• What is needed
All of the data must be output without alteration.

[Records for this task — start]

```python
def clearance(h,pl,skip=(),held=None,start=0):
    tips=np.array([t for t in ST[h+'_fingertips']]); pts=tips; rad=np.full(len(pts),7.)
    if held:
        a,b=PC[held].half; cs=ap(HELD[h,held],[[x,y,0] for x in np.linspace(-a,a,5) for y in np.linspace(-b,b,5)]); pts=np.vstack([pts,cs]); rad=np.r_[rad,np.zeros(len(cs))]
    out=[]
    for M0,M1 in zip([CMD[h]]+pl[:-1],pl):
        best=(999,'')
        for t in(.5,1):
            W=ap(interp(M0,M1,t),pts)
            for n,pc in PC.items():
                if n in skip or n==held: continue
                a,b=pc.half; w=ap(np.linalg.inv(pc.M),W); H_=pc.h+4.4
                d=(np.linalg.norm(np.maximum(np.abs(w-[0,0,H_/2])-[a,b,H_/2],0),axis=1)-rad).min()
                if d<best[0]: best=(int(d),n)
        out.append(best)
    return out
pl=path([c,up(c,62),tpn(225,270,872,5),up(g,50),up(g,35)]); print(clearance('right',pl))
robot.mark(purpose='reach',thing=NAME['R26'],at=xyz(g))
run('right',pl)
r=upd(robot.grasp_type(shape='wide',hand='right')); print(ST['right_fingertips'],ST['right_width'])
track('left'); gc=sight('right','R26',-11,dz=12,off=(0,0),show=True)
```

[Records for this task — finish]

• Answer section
```python
def clearance(h,pl,skip=(),held=None,start=0):
    tips=np.array([t for t in ST[h+'_fingertips']]); pts=tips; rad=np.full(len(pts),7.)
    if held:
        a,b=PC[held].half; cs=ap(HELD[h,held],[[x,y,0] for x in np.linspace(-a,a,5) for y in np.linspace(-b,b,5)]); pts=np.vstack([pts,cs]); rad=np.r_[rad,np.zeros(len(cs))]
    out=[]
    for M0,M1 in zip([CMD[h]]+pl[:-1],pl):
        best=(999,'')
        for t in(.5,1):
            W=ap(interp(M0,M1,t),pts)
            for n,pc in PC.items():
                if n in skip or n==held: continue
                a,b=pc.half; w=ap(np.linalg.inv(pc.M),W); H_=pc.h+4.4
                d=(np.linalg.norm(np.maximum(np.abs(w-[0,0,H_/2])-[a,b,H_/2],0),axis=1)-rad).min()
                if d<best[0]: best=(int(d),n)
        out.append(best)
    return out
pl=path([c,up(c,62),tpn(225,270,872,5),up(g,50),up(g,35)]); print(clearance('right',pl))
robot.mark(purpose='reach',thing=NAME['R26'],at=xyz(g))
run('right',pl)
r=upd(robot.grasp_type(shape='wide',hand='right')); print(ST['right_fingertips'],ST['right_width'])
track('left'); gc=sight('right','R26',-11,dz=12,off=(0,0),show=True)
```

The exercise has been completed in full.